Fountain Gallery (New York), the not-for-profit cooperative run by and for artists living with mental illness, joins the Outsider Art Fair for the second year. Among the works in their booth will be Girl with Red Hat by Dick Lubinsky.
Gilley’s Gallery (Baton Rouge, LA), specialists in Louisiana artists, will include in their booth paintings by Clementine Hunter (1886-1988).
Marion Harris (New York) introduces Carlos DeMedeiros. After living as a monk in Bolivia for 15 years, DeMedeiros left the monastery with his personal religious ideas in conflict with the one he felt obliged to follow. From this ambivalence, he creates small-scale confessionals accompanied by confessions in sealed envelopes.
Just Folk (Summerland, CA), newcomers to the fair, is pleased to bring a collection of 28 works by Bill Traylor (c.1854-1949). This is one of the largest groups available and has not been seen in the U.S. for more than ten years.
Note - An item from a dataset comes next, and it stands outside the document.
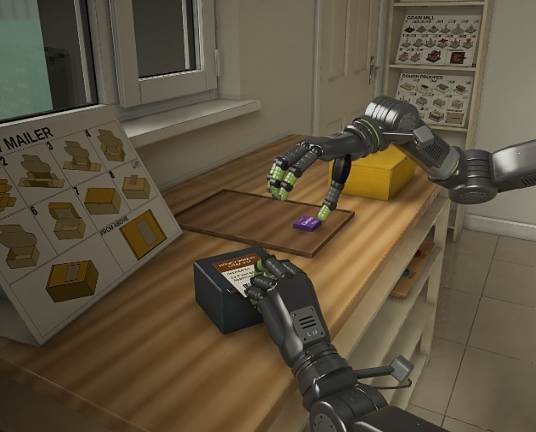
Outsider Folk Art Gallery (Reading, PA) will feature recent mixed media construc tions by Thorton Dial (b.1928) as well as rare 1970s paintings by Purvis Young (b.1943), with works by emerging artists such as Jim Bloom (b.1968).
Ricco/Maresca (New York) representing both the William Hawkins and the Martin Ramirez estates will bring fine examples from both, including Hawkins’s Historical Monument.
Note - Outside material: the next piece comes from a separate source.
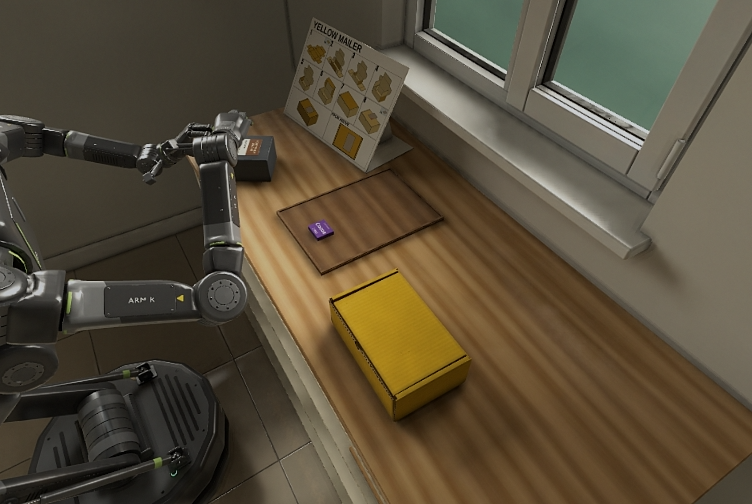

Luise Ross Gallery (New York), among a fine selection of drawings by Minnie Evans and by Violetta Raditz, will feature for the first time at the Outsider Art Fair metal collages from Colorcoat by the Icelandic Óskar Jónsson (1922–1997).
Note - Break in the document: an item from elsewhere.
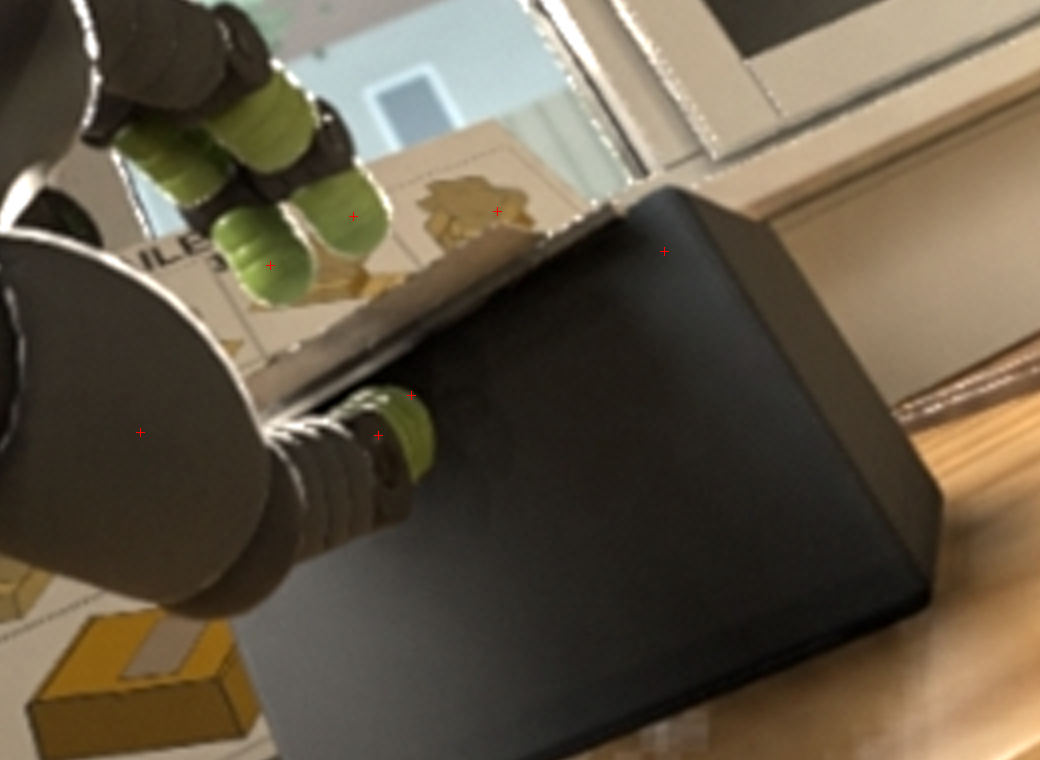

Judy Saslow Gallery (Chicago) will bring rare pieces from the Oswald Tschirtner estate that have never been seen before.
Galerie St. Etienne (New York) continues a tradition of exhibiting self-taught greats including Grandma Moses, John Kane, and Morris Hirshfield. The booth will include the painting John Kane and his Wife circa 1928.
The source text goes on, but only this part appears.